If one's interest in college basketball has been confined to the men's side of things, then the combination of schools playing in the semifinals of the Association for Intercollegiate Athletics for Women national championships last week at the University of Minnesota may seem curious, if not incredible. In one bracket Immaculata, a 500-student Catholic college located in suburban Philadelphia, took on Louisiana State, which has an enrollment of 24,000. In the other game, Delta State of Cleveland, Miss., with 3,200 students, went up against Tennessee, a university of 26,000. However, in the context of the women's game these pairings were logical and fairly predictable. The matchups also told a lot about how this game has advanced since the first AIAW championships were held five years ago.
Immaculata and Delta were the established powers. Between them they had won all the national titles, Immaculata getting the first three and Delta the last two. They are the best of a handful of small schools that in the early 1970s began to emphasize women's basketball.
Tapping Mississippi's strong high school program, Delta State in 1973 signed up 5'11" Forward Wanda Hairston and 6'3" Center Lucy Harris, who went on to become the first dominant big woman in college basketball, as well as the star of the 1976 U.S. Olympic team. The next year the Lady Statesmen added their catalyst, a 4'11" point guard and ball-handling magician named Debbie Brock, who may have the quickest hands of any basketball player in the country, man, woman or child.

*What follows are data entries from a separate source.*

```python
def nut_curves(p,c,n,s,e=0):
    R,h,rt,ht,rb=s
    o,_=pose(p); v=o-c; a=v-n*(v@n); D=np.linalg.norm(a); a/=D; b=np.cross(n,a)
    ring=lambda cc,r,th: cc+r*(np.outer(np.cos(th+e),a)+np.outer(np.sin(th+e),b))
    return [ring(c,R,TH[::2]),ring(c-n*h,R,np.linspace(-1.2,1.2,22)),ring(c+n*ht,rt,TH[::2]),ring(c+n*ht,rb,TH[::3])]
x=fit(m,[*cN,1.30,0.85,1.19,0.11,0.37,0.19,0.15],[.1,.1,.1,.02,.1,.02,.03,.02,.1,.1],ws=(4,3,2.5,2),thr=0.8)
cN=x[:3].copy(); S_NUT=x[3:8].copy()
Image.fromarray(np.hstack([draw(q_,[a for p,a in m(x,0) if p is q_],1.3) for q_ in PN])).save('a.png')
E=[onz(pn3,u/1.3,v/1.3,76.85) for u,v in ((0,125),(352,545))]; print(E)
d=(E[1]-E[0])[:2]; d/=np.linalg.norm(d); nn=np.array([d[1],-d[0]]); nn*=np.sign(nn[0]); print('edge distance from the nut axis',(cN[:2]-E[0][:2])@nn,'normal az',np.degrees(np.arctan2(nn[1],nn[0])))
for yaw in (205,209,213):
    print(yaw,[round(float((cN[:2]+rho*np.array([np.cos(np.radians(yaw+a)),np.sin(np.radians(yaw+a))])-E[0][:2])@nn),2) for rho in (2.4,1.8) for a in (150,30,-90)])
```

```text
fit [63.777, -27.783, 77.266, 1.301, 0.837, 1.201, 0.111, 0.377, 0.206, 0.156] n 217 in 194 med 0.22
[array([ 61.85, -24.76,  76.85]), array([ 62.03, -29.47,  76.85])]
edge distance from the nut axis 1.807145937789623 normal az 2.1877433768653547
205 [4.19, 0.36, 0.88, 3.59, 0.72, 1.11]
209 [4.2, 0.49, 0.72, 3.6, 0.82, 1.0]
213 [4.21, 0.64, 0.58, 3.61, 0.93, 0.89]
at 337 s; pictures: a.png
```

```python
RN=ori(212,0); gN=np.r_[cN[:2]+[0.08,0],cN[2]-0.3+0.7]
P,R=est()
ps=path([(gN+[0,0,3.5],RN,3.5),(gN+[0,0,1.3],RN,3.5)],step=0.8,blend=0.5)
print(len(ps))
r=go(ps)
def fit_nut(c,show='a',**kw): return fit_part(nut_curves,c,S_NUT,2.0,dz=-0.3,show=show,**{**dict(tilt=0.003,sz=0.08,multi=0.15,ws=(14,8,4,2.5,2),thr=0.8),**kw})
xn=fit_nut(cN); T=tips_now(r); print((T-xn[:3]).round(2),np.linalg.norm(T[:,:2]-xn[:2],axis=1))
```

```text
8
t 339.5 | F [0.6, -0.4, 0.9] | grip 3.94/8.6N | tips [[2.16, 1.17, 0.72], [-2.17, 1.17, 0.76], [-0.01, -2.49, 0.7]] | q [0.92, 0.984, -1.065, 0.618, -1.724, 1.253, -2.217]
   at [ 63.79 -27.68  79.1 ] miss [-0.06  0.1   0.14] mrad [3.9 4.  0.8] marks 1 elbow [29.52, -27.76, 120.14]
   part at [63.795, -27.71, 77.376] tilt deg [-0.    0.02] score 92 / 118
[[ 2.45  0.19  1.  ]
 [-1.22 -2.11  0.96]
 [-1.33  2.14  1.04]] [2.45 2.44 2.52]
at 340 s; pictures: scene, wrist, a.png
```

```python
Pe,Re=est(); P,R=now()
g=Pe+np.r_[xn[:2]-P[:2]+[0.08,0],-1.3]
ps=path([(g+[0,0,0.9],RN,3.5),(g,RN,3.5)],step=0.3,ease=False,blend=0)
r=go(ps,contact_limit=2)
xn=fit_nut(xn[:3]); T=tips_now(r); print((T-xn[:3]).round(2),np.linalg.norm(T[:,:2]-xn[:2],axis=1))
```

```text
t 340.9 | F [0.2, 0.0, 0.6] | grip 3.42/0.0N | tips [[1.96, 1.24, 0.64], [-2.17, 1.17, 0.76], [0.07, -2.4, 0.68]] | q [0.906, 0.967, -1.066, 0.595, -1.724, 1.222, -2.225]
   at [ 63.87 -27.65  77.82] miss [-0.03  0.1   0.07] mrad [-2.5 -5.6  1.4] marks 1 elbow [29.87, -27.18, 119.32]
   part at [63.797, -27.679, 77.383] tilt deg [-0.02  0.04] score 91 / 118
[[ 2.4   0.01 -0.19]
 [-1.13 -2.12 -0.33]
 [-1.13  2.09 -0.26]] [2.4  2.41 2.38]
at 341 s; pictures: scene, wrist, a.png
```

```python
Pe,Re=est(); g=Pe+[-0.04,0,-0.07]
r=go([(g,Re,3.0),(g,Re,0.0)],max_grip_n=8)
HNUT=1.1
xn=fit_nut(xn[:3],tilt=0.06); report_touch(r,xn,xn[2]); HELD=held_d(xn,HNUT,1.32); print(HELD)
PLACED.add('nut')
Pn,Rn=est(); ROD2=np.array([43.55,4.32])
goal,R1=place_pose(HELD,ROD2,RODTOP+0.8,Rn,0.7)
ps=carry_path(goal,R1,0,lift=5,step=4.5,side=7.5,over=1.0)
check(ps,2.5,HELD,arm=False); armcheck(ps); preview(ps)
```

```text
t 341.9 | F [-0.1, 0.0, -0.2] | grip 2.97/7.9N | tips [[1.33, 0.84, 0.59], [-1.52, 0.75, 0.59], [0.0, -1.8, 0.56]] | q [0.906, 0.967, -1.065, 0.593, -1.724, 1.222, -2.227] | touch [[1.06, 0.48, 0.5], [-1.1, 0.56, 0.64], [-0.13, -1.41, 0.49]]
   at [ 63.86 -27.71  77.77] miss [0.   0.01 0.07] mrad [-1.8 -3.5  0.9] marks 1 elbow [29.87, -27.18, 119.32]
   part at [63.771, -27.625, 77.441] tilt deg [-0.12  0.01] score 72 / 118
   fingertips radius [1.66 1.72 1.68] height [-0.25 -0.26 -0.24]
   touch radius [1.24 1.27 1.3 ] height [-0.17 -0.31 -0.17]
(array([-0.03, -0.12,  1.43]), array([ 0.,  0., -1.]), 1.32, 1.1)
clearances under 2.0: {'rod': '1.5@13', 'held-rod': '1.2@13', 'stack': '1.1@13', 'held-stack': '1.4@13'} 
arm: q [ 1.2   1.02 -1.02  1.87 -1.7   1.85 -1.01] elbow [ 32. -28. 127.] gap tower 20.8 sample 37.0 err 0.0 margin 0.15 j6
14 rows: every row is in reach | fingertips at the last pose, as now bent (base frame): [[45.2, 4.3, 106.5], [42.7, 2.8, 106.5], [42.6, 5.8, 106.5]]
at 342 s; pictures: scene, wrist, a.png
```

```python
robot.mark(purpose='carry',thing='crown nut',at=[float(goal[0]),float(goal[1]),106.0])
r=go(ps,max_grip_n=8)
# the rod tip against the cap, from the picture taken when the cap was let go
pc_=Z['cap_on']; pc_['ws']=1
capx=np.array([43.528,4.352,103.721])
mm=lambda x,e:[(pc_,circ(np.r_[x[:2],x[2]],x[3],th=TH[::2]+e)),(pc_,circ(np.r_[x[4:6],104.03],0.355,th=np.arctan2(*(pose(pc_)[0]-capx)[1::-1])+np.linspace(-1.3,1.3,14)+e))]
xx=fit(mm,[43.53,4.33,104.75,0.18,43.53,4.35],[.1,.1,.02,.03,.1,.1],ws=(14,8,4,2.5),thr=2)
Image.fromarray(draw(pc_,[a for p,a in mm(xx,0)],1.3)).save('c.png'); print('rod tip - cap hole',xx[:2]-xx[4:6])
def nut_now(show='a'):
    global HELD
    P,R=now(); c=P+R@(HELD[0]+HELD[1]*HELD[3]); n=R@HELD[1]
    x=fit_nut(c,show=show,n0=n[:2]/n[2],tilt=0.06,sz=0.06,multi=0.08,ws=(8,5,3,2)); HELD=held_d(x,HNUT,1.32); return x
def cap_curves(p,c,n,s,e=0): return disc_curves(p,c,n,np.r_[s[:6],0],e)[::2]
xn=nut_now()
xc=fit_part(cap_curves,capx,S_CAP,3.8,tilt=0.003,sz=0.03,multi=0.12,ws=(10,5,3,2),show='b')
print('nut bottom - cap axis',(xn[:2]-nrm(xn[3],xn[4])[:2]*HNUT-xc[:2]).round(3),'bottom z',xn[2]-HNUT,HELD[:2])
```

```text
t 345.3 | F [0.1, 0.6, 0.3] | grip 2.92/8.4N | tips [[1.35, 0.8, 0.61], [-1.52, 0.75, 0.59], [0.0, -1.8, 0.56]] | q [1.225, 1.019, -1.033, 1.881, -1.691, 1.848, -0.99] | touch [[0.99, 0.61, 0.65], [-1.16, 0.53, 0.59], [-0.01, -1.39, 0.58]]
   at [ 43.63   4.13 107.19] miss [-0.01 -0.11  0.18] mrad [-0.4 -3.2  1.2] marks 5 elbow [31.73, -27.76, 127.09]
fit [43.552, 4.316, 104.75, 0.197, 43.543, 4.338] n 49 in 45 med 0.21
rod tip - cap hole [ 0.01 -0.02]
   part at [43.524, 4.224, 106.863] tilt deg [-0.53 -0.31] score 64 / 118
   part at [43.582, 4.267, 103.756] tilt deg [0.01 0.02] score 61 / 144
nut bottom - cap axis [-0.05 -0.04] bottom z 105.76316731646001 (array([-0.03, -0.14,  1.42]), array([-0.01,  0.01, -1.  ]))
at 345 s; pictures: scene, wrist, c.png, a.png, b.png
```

This year Harris & Co. sold out their school's 3,750-seat gym for eight of 16 home games, and spectators paid more than $100,000 to watch the Lady Statesmen. They not only turned a profit for the school, but also made a lot more money than either the men's basketball or football teams. And nearly 1,000 of those free-spending fans showed up in Minnesota, shelling out about $150 a head for the trip north. "Yes sir," says Lauri Anne Harper, a 6'1" forward, "down home, sometimes, people ask for autographs."
"No, sir. Little boys. Down home the little boys all want to be Lady Statesmen."
Unlike the NCAA, the AIAW brings its top 16 teams to one site, where they play four championship rounds in a hectic four-day tournament. Last week's field included more big schools than ever before. In addition to LSU and Tennessee, there were seven other teams—Baylor, Kansas State, Michigan State, Minnesota, Missouri, St. Joseph's (Pa.) and Utah—that to one degree or another can claim to be powers in men's competition.
Tennessee and LSU turned out to be the best of them. Tennessee's star is Pat Roberts, a marvelously mobile 6'1" center who played on the U.S. Olympic team and for two other colleges, one in Georgia and one in Kansas, before joining the Lady Vols. LSU's big guns arrived in Baton Rouge by an even more roundabout route. Julie Gross and Maree Bennie, both of whom stand 6'2", come from Australia, where they have been members of that country's national team. This is hardly a new source of talent for a Tiger basketball squad. In 1972-74, the star of LSU's men's varsity was Aussie Eddie Palubinskas, and it was he who persuaded Gross and Bennie to enroll at Louisiana State. With that pair using their considerable international experience to good effect, the Lady Tigers finished with a 23-7 record.
Not surprisingly, the presence of the Aussies caused grumbling at the tournament, where some xenophobes even suggested that LSU change its nickname to the Koala Bears. But indisputably the Tigers' method of recruiting far and wide is the best way to the big time—a lesson that has not been lost on other schools. "I may take my vacation in Japan," says Delta's athletic director, Horace McCool. "I asked Lucy Harris who were the best players she met in the Olympics. She told me two Russians and a Japanese. I don't know how I'd go about getting the Russians, so that leaves Japan."
Not only are women basketball recruiters thinking a lot bigger than they did a few years ago, but their recruits are also playing a lot better. At Minneapolis there was a dazzling assortment of talents, ranging from Brock's deft ball handling to the outside gunning of Tennessee Tech's Kim Grizzle. Shooting an old-fashioned two-handed set in a first-round game that her team eventually lost to Immaculata, Grizzle hit five 30-foot nose-bleeders and ended up with 18 points.